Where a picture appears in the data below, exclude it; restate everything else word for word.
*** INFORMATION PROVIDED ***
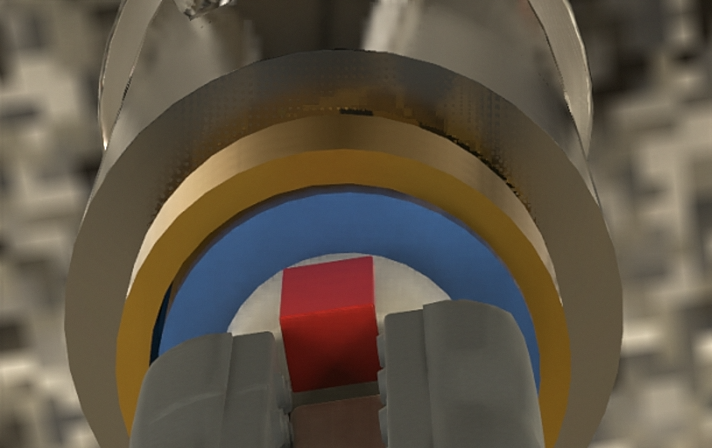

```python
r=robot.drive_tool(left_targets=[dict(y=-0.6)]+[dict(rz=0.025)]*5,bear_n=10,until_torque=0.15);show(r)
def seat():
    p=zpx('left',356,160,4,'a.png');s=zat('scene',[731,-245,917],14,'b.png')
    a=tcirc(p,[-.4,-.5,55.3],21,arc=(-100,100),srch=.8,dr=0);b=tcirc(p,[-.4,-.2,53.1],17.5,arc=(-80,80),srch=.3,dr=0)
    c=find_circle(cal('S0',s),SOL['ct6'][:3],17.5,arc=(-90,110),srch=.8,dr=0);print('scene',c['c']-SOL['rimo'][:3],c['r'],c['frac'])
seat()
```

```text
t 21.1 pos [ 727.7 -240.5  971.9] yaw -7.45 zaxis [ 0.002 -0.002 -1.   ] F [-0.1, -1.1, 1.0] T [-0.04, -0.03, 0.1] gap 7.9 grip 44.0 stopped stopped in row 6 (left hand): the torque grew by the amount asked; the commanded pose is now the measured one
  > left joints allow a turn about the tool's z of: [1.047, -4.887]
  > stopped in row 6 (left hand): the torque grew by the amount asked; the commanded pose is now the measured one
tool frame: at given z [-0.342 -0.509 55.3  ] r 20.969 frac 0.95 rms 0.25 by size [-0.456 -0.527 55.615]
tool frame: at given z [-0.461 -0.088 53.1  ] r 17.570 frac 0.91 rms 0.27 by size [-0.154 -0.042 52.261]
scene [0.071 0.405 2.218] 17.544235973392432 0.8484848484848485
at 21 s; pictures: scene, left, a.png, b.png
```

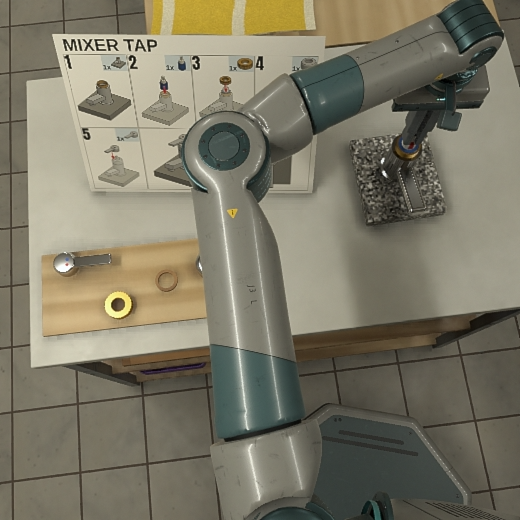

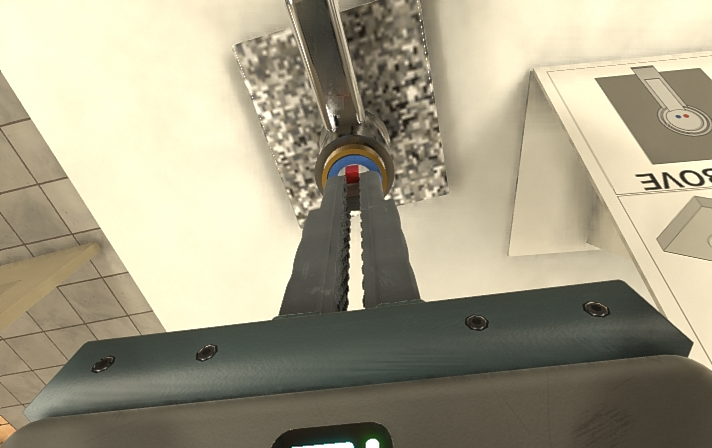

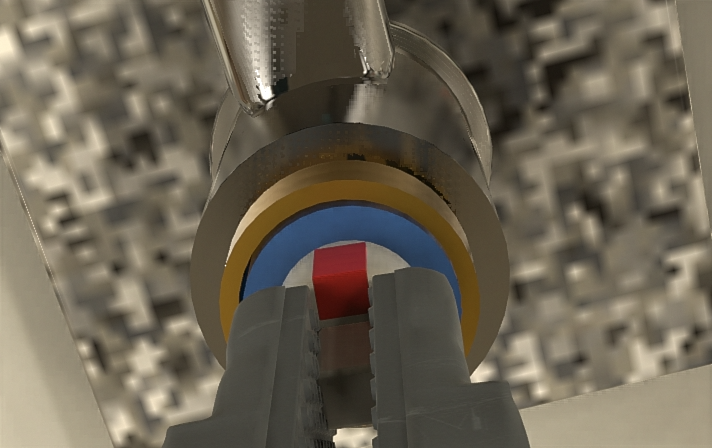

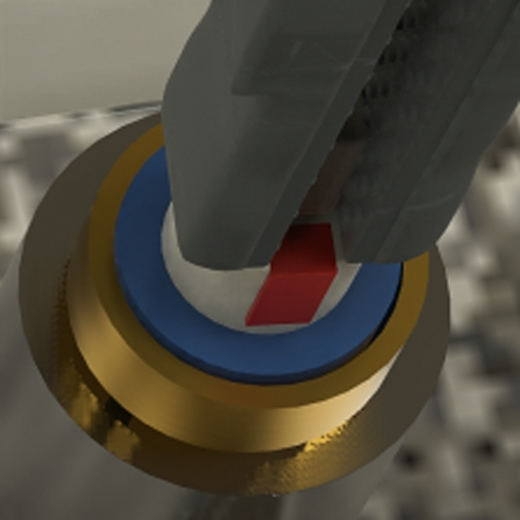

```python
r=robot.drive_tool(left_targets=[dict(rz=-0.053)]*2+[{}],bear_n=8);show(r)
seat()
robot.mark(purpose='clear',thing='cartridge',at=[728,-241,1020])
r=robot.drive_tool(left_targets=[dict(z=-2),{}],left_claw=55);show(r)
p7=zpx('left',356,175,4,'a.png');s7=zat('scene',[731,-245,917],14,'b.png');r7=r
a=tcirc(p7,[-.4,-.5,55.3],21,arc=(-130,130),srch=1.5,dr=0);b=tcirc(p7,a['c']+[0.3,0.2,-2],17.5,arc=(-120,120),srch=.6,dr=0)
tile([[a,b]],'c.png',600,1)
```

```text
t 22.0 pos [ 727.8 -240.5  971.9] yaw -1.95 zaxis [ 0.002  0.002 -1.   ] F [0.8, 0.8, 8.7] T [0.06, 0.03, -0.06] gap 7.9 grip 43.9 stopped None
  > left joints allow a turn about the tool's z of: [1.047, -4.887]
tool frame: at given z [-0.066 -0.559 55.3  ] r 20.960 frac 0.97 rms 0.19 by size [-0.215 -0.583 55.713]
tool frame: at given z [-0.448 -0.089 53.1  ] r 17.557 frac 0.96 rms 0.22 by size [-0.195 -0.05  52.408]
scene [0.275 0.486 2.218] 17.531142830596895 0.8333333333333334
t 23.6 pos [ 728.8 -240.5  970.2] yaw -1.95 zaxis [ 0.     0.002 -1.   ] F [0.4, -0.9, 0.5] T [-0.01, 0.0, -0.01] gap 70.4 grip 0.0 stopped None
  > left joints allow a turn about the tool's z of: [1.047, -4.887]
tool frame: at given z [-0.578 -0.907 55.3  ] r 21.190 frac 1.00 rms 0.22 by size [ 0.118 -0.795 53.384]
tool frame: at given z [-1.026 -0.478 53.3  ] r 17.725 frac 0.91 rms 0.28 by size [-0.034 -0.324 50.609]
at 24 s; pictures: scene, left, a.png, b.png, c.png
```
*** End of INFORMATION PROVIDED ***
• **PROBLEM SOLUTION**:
```python
r=robot.drive_tool(left_targets=[dict(y=-0.6)]+[dict(rz=0.025)]*5,bear_n=10,until_torque=0.15);show(r)
def seat():
    p=zpx('left',356,160,4,'a.png');s=zat('scene',[731,-245,917],14,'b.png')
    a=tcirc(p,[-.4,-.5,55.3],21,arc=(-100,100),srch=.8,dr=0);b=tcirc(p,[-.4,-.2,53.1],17.5,arc=(-80,80),srch=.3,dr=0)
    c=find_circle(cal('S0',s),SOL['ct6'][:3],17.5,arc=(-90,110),srch=.8,dr=0);print('scene',c['c']-SOL['rimo'][:3],c['r'],c['frac'])
seat()
```

```text
t 21.1 pos [ 727.7 -240.5  971.9] yaw -7.45 zaxis [ 0.002 -0.002 -1.   ] F [-0.1, -1.1, 1.0] T [-0.04, -0.03, 0.1] gap 7.9 grip 44.0 stopped stopped in row 6 (left hand): the torque grew by the amount asked; the commanded pose is now the measured one
  > left joints allow a turn about the tool's z of: [1.047, -4.887]
  > stopped in row 6 (left hand): the torque grew by the amount asked; the commanded pose is now the measured one
tool frame: at given z [-0.342 -0.509 55.3  ] r 20.969 frac 0.95 rms 0.25 by size [-0.456 -0.527 55.615]
tool frame: at given z [-0.461 -0.088 53.1  ] r 17.570 frac 0.91 rms 0.27 by size [-0.154 -0.042 52.261]
scene [0.071 0.405 2.218] 17.544235973392432 0.8484848484848485
at 21 s; pictures: scene, left, a.png, b.png
```





```python
r=robot.drive_tool(left_targets=[dict(rz=-0.053)]*2+[{}],bear_n=8);show(r)
seat()
robot.mark(purpose='clear',thing='cartridge',at=[728,-241,1020])
r=robot.drive_tool(left_targets=[dict(z=-2),{}],left_claw=55);show(r)
p7=zpx('left',356,175,4,'a.png');s7=zat('scene',[731,-245,917],14,'b.png');r7=r
a=tcirc(p7,[-.4,-.5,55.3],21,arc=(-130,130),srch=1.5,dr=0);b=tcirc(p7,a['c']+[0.3,0.2,-2],17.5,arc=(-120,120),srch=.6,dr=0)
tile([[a,b]],'c.png',600,1)
```

```text
t 22.0 pos [ 727.8 -240.5  971.9] yaw -1.95 zaxis [ 0.002  0.002 -1.   ] F [0.8, 0.8, 8.7] T [0.06, 0.03, -0.06] gap 7.9 grip 43.9 stopped None
  > left joints allow a turn about the tool's z of: [1.047, -4.887]
tool frame: at given z [-0.066 -0.559 55.3  ] r 20.960 frac 0.97 rms 0.19 by size [-0.215 -0.583 55.713]
tool frame: at given z [-0.448 -0.089 53.1  ] r 17.557 frac 0.96 rms 0.22 by size [-0.195 -0.05  52.408]
scene [0.275 0.486 2.218] 17.531142830596895 0.8333333333333334
t 23.6 pos [ 728.8 -240.5  970.2] yaw -1.95 zaxis [ 0.     0.002 -1.   ] F [0.4, -0.9, 0.5] T [-0.01, 0.0, -0.01] gap 70.4 grip 0.0 stopped None
  > left joints allow a turn about the tool's z of: [1.047, -4.887]
tool frame: at given z [-0.578 -0.907 55.3  ] r 21.190 frac 1.00 rms 0.22 by size [ 0.118 -0.795 53.384]
tool frame: at given z [-1.026 -0.478 53.3  ] r 17.725 frac 0.91 rms 0.28 by size [-0.034 -0.324 50.609]
at 24 s; pictures: scene, left, a.png, b.png, c.png
```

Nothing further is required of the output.